Frequently Asked Questions

What is an example of causality in psychology?

Let’s say researchers find that increased screen time is associated with lower academic performance in children. Demonstrating causality, however, requires more than just observing this correlation. To establish that screen time causes lower grades, psychologists would need to conduct controlled experiments. For instance, they might assign one group of children to limit their screen time and another group to continue with their usual habits. If, over time, the group with limited screen time consistently achieves higher grades than the control group, researchers can more confidently infer a causal relationship. It’s important to note that many factors can influence academic performance, so isolating screen time as the sole cause is often difficult.

What is a causal relationship in psychology?

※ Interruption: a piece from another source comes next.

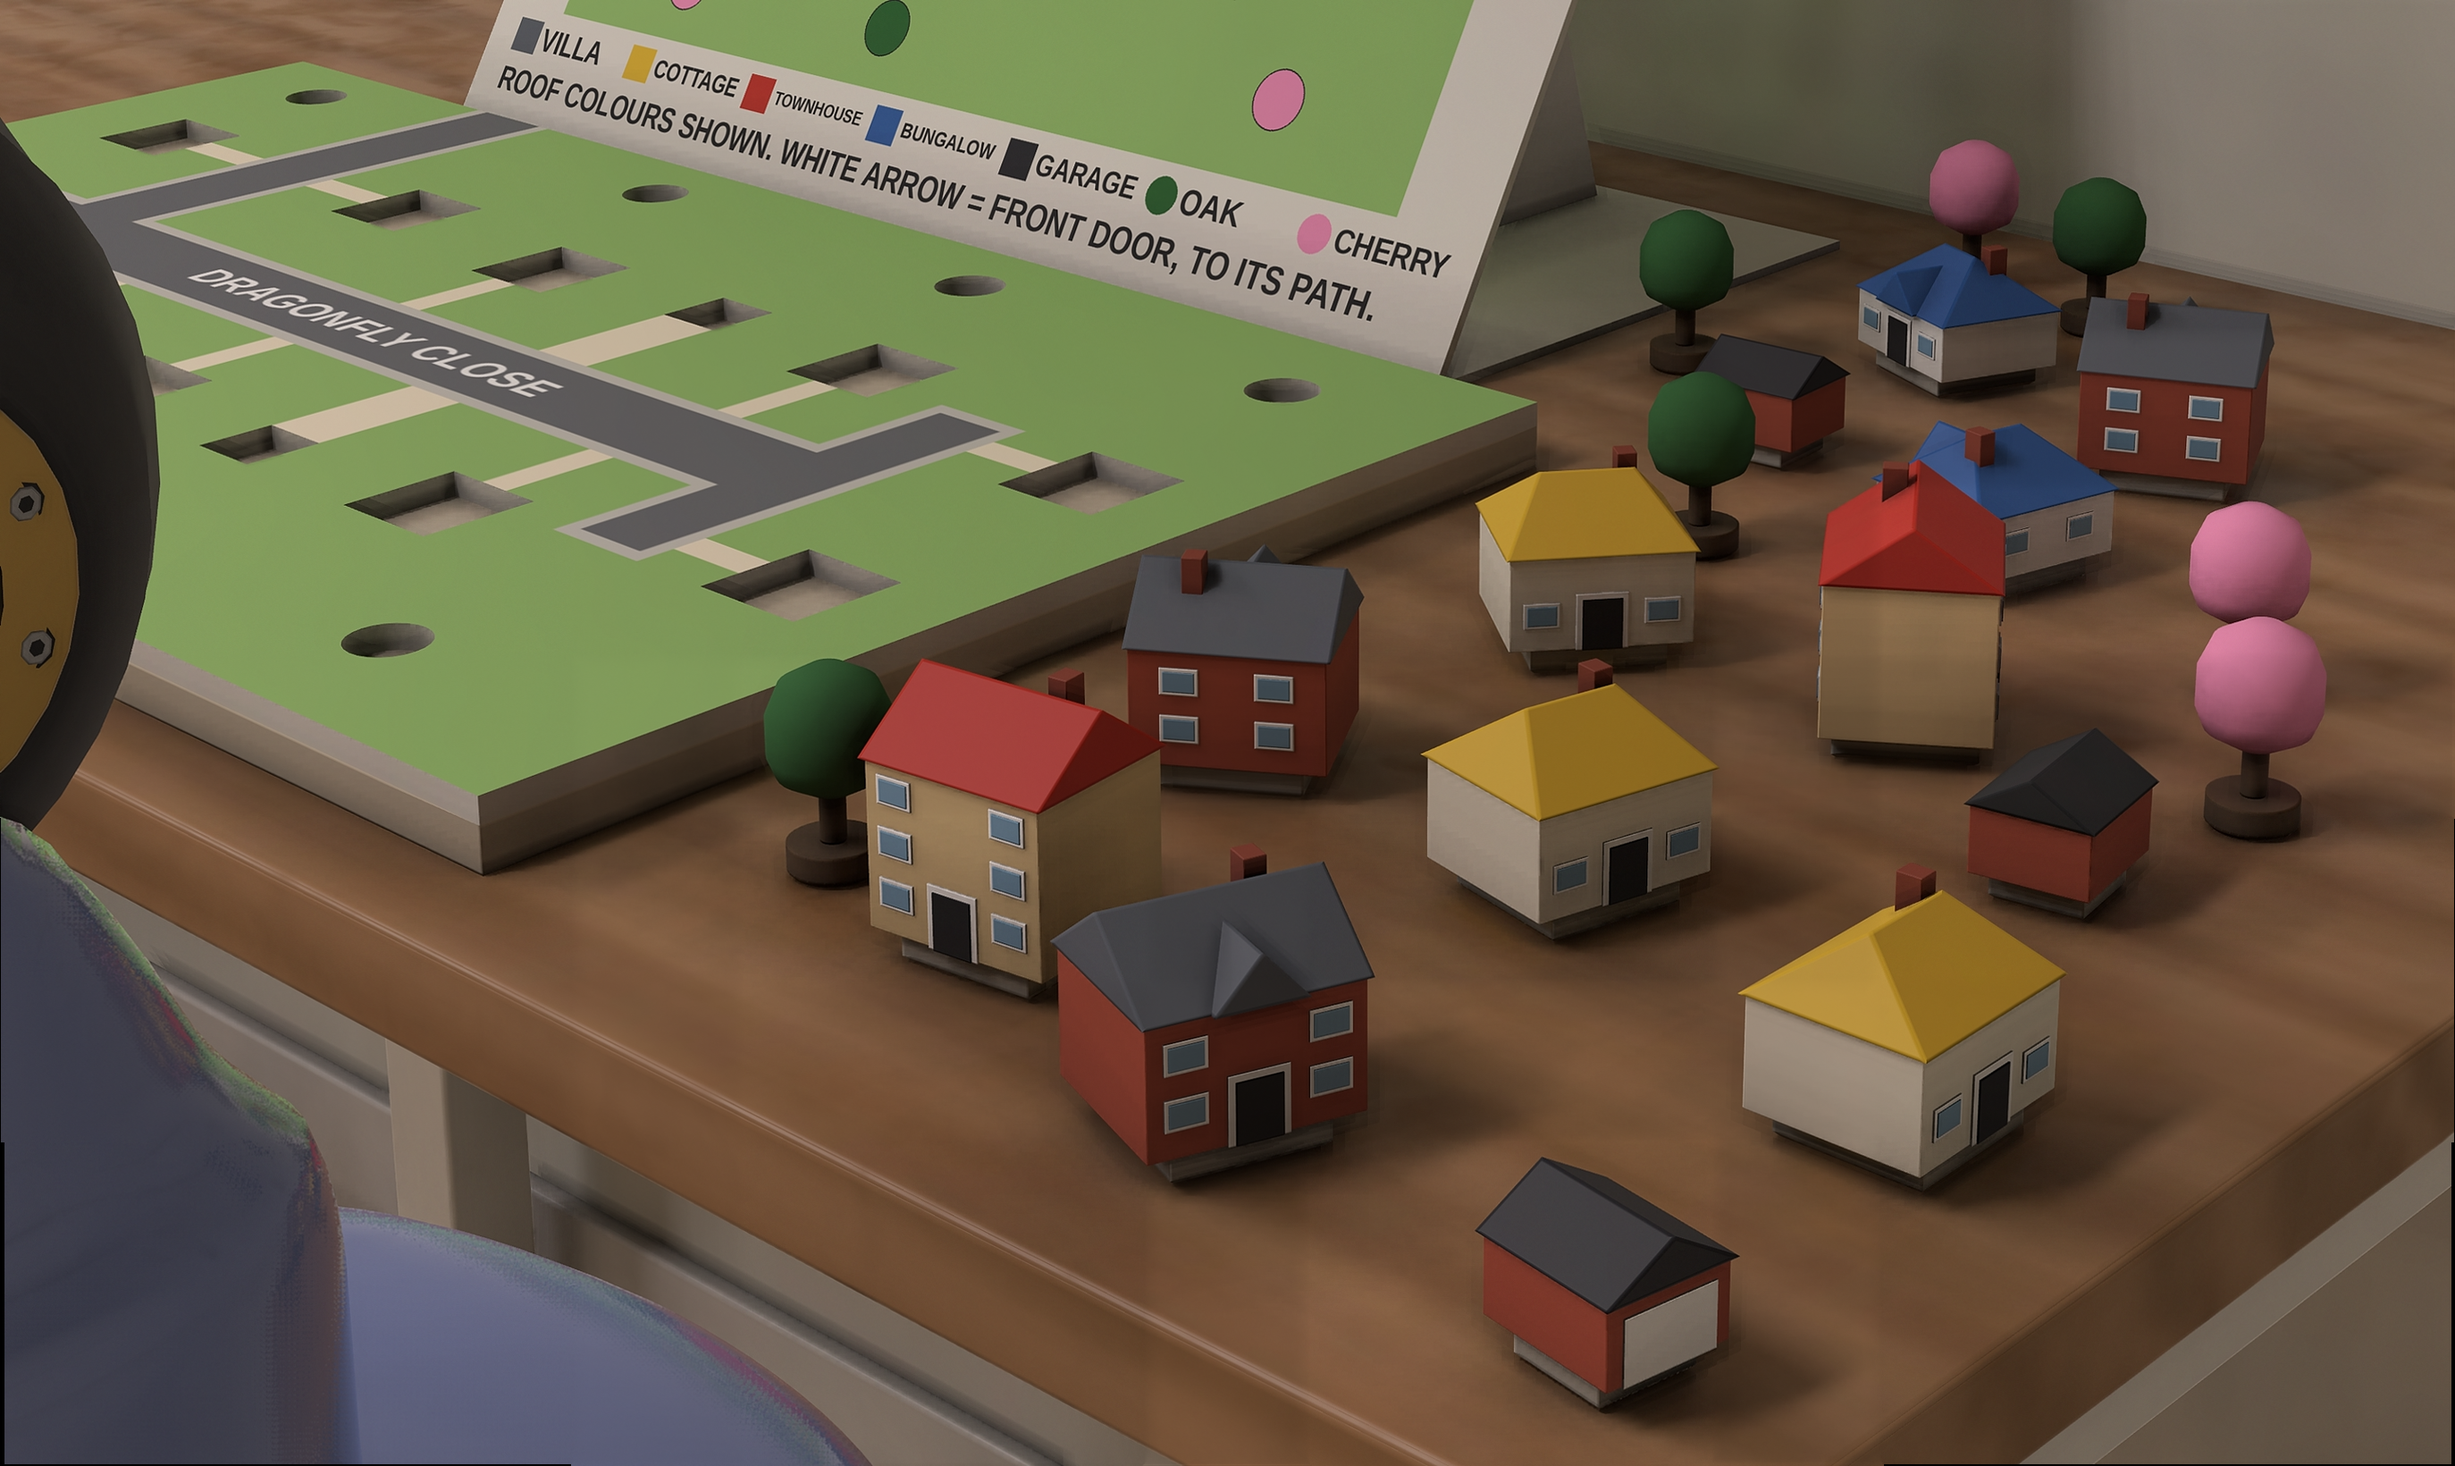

In psychology, a causal relationship exists when a change in one variable (the independent variable) directly causes a change in another variable (the dependent variable). This means that the independent variable is the reason why the dependent variable changes. Establishing causality requires careful research design to rule out other potential explanations. For instance, let’s say a study shows that mindfulness meditation reduces anxiety. To claim a causal relationship, researchers would need to demonstrate that the meditation itself is responsible for the reduction in anxiety, and not some other factor, like the participants’ expectations or a pre-existing tendency toward relaxation. Random assignment to conditions and control groups are crucial elements in establishing causal links.

Closing Thoughts

Establishing causal relationships in psychology is tough, because it’s so difficult to rule out all the other potential factors that could be influencing the outcome. You have to be so careful about confounding variables.

It’s essential to remember that correlation does not equal causation, whether you’re reading research or applying psychological principles in the real world. We need well-designed studies and sophisticated statistical tools to have any hope of figuring out what’s really causing what.